MsTT Mar 13, 2004 01:17 AM

It is true that good husbandry can help prevent retained spectacles, but it is also true that you will sometimes run into a situation like this that needs addressing. Leaving it alone is certainly preferable to an unskilled attempt that could do damage, but it's not always the ideal solution. Retained spectacles can cause more serious health problems if they are allowed to persist.

discoferret Mar 15, 2004 09:44 AM

Thanks for all your comments. I will not get a hot for quite some time. I will also do alot more research and have found a course in advanced herpetology which included husbandry/handling skills of venomous reptiles here in th UK.

BaliShagBob Mar 13, 2004 12:51 AM

Either of the Pigmy Rattlers are a good choice, aswell as rock rattlers. I'd stay away from the sidewinders, Massasauga's, Crotalus viridis subspecies, or any of the other medium sized rattlesnakes. Definitely don't get a WDB. Getting a smaller/younger snake and raising it is always preferable, especially w/ venomous.

There's plenty of valuable information on the captive care of venomous reptiles online (google), in libraries (outdated, but worthwhile I suppose), aswell as a few books in print. I'd check them out as much as possible before you get your first real hot snake.

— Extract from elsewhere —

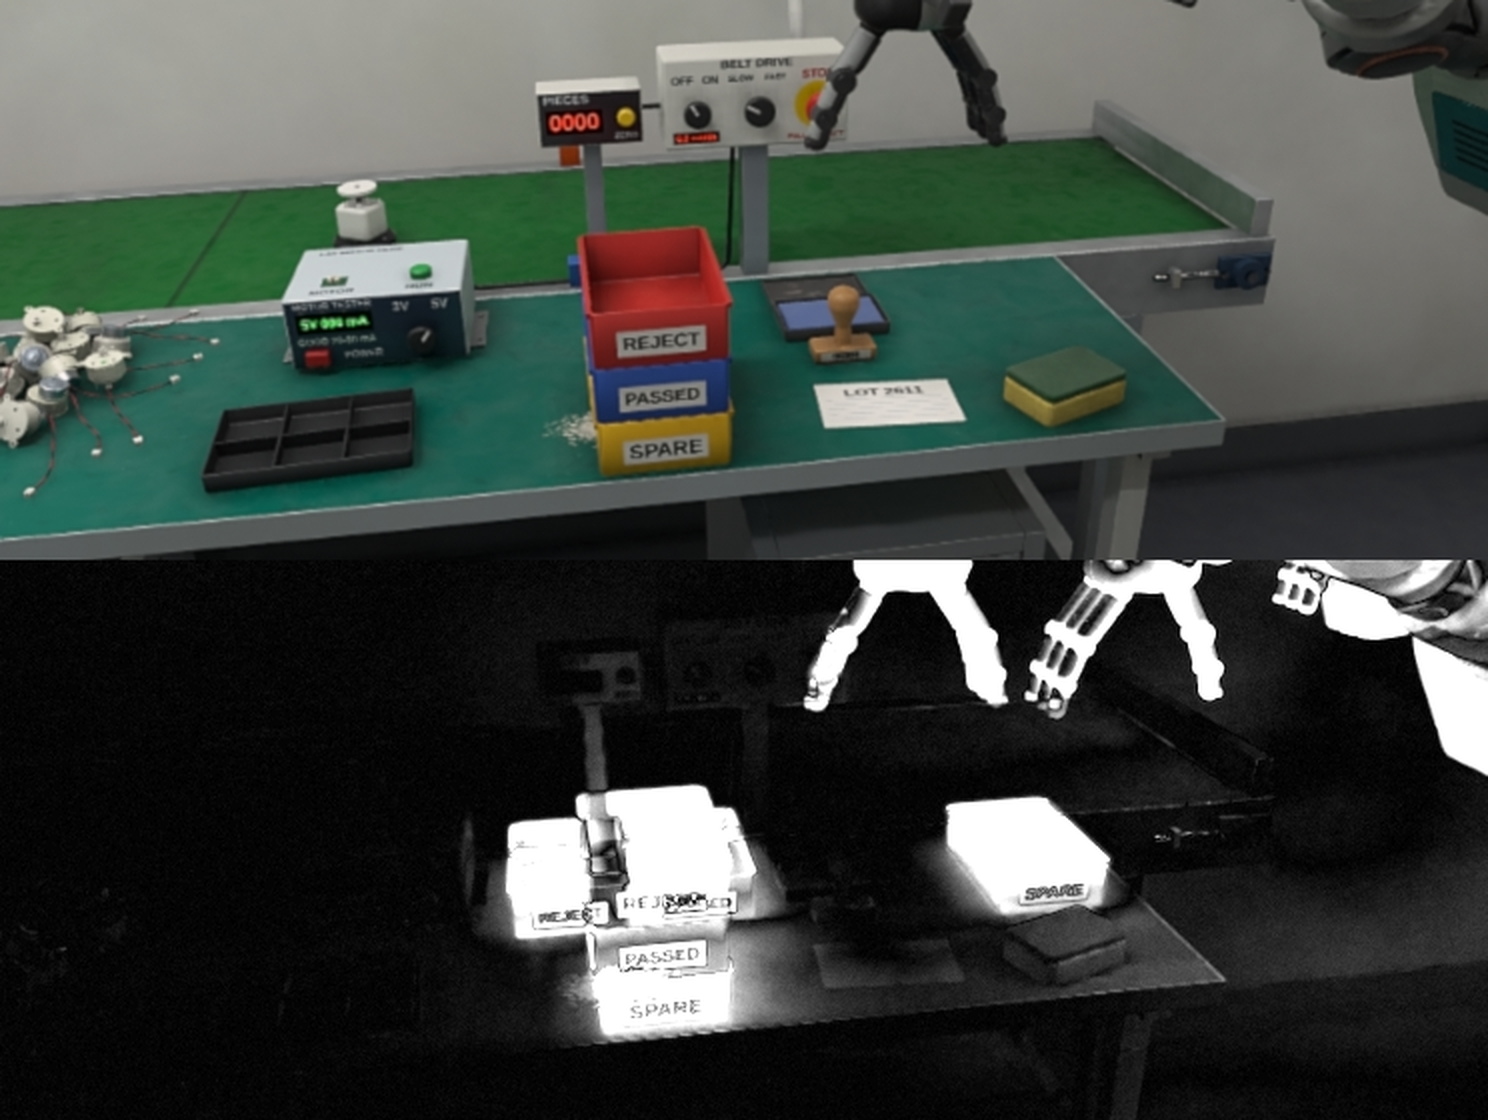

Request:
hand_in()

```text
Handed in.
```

psilocybe Mar 13, 2004 10:35 PM

that c. atrox was a good starter hot (or viperid, since the fellow in question has a FWC)...personally, I feel that the best starter hot is a very broad question. Take me for example. When I started working with hots, I started immediately with rattlers under the guidance of a mentor, and since where we live, atrox are the most common rattlers, i worked with them (and mojaves next) the most. I have no experience with timbers or easterns, which are considerably larger and different in terms of habits and temperments, so I probably wouldn't pick one of them as a first viperid. But I might choose an atrox or even a mojave only because I do have experience with them. So really, it boils down to your familiarity with the species, and that is why "what is a good starter hot" is such a broad question. Now if you are getting into this hobby alone (without a mentor), then you have to be more selective. A FWC is not a bad choice. Nor is a mangrove, which I chose as a first hot. Of course doing your homework is a must. I researched b. dendrophila for 3 months before getting mine, and that is probably why she is doing as well as she is, though I had zero experience with this snake prior. A matter of fact, I had zero experience with arboreals prior, but by doing my homework, I've been able to keep her healthy and happy.